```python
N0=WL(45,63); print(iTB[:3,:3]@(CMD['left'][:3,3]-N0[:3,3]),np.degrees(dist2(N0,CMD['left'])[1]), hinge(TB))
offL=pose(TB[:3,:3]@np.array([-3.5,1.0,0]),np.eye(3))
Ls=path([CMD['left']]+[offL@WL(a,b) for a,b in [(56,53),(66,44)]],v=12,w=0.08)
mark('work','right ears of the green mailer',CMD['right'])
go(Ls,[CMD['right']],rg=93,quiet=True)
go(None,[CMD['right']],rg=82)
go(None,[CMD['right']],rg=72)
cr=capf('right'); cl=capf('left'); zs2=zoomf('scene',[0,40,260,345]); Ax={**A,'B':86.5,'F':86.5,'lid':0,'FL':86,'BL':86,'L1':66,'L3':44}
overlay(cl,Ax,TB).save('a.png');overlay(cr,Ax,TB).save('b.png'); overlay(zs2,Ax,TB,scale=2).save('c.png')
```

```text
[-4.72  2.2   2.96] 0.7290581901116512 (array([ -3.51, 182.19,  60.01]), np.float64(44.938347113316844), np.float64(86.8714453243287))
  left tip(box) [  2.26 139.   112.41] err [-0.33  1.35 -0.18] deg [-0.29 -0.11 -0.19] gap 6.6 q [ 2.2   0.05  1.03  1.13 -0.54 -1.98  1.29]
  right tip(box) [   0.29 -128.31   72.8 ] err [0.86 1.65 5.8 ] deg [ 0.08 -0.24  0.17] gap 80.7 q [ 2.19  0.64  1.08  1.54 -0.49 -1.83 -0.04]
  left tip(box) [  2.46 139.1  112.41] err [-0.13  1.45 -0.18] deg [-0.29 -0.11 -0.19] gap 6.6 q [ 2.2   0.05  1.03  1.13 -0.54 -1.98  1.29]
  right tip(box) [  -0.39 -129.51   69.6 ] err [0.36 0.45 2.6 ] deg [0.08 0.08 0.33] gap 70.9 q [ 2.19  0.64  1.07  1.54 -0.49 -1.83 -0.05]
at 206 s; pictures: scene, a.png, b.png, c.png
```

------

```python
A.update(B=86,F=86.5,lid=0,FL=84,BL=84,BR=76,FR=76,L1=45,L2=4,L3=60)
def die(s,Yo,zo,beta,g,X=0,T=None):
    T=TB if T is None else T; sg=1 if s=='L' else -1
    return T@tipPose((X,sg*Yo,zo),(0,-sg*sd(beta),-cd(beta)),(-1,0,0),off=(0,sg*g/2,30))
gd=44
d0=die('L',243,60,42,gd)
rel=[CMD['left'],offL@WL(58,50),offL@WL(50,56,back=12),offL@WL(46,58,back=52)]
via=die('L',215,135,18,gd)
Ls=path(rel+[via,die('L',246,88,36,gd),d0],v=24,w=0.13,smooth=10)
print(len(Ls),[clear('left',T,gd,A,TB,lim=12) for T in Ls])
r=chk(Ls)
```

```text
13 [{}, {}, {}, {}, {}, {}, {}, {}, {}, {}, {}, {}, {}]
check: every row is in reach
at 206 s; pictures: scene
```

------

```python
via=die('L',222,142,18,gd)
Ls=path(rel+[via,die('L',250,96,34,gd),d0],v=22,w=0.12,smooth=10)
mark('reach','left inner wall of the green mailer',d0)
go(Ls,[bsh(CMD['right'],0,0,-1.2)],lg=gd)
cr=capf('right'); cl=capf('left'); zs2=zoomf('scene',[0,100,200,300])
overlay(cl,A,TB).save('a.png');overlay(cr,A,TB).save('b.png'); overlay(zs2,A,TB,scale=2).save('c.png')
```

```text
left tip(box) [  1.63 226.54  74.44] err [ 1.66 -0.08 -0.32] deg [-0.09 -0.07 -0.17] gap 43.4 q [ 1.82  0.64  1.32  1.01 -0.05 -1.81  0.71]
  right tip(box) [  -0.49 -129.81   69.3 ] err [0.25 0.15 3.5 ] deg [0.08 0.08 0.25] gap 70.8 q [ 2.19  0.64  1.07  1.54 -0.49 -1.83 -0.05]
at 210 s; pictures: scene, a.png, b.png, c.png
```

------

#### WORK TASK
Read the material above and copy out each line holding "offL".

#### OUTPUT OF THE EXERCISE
offL=pose(TB[:3,:3]@np.array([-3.5,1.0,0]),np.eye(3))
Ls=path([CMD['left']]+[offL@WL(a,b) for a,b in [(56,53),(66,44)]],v=12,w=0.08)
rel=[CMD['left'],offL@WL(58,50),offL@WL(50,56,back=12),offL@WL(46,58,back=52)]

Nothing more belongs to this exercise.